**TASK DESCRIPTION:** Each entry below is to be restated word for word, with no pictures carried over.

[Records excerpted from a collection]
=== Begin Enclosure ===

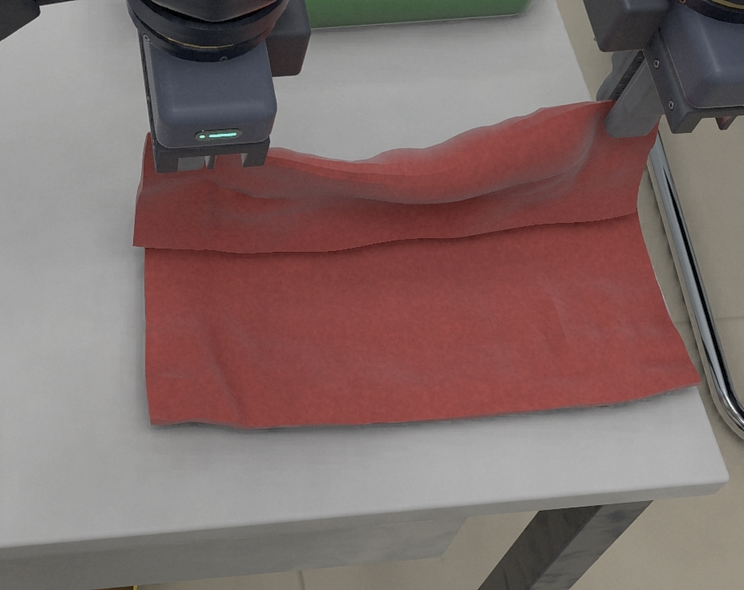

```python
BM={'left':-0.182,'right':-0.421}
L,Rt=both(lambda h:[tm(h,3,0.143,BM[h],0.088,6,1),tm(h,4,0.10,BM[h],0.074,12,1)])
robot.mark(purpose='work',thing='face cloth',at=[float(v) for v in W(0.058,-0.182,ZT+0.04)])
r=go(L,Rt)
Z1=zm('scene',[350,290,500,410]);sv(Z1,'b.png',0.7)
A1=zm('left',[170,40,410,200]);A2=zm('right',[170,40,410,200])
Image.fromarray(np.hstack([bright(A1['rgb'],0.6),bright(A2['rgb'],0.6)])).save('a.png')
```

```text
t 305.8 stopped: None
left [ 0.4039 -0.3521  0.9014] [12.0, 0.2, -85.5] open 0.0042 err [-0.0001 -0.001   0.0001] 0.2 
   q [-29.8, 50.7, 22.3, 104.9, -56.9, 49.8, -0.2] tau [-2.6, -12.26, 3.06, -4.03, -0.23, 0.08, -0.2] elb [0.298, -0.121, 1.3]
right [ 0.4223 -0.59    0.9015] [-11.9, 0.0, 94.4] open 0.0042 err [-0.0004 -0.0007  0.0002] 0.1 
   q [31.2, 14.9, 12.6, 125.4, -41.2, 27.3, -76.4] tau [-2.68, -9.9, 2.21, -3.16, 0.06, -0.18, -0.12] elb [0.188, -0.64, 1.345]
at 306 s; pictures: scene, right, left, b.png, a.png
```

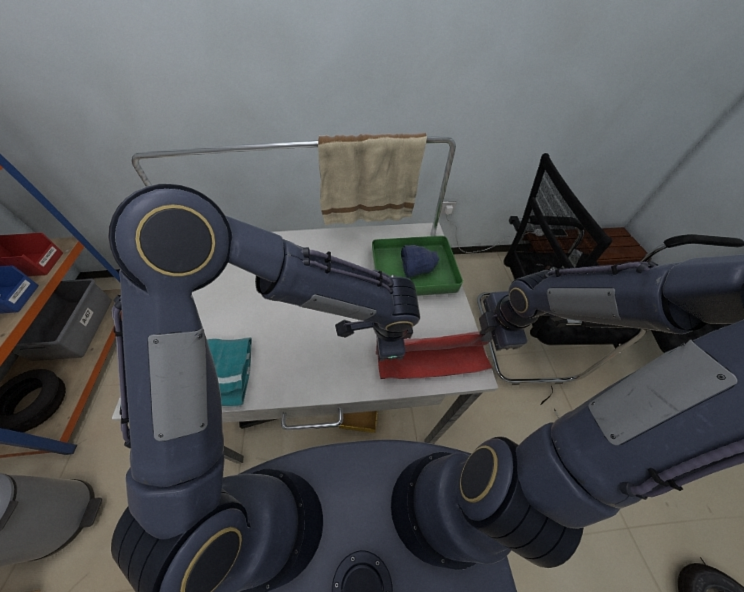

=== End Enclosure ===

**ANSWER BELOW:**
```python
BM={'left':-0.182,'right':-0.421}
L,Rt=both(lambda h:[tm(h,3,0.143,BM[h],0.088,6,1),tm(h,4,0.10,BM[h],0.074,12,1)])
robot.mark(purpose='work',thing='face cloth',at=[float(v) for v in W(0.058,-0.182,ZT+0.04)])
r=go(L,Rt)
Z1=zm('scene',[350,290,500,410]);sv(Z1,'b.png',0.7)
A1=zm('left',[170,40,410,200]);A2=zm('right',[170,40,410,200])
Image.fromarray(np.hstack([bright(A1['rgb'],0.6),bright(A2['rgb'],0.6)])).save('a.png')
```

```text
t 305.8 stopped: None
left [ 0.4039 -0.3521  0.9014] [12.0, 0.2, -85.5] open 0.0042 err [-0.0001 -0.001   0.0001] 0.2 
   q [-29.8, 50.7, 22.3, 104.9, -56.9, 49.8, -0.2] tau [-2.6, -12.26, 3.06, -4.03, -0.23, 0.08, -0.2] elb [0.298, -0.121, 1.3]
right [ 0.4223 -0.59    0.9015] [-11.9, 0.0, 94.4] open 0.0042 err [-0.0004 -0.0007  0.0002] 0.1 
   q [31.2, 14.9, 12.6, 125.4, -41.2, 27.3, -76.4] tau [-2.68, -9.9, 2.21, -3.16, 0.06, -0.18, -0.12] elb [0.188, -0.64, 1.345]
at 306 s; pictures: scene, right, left, b.png, a.png
```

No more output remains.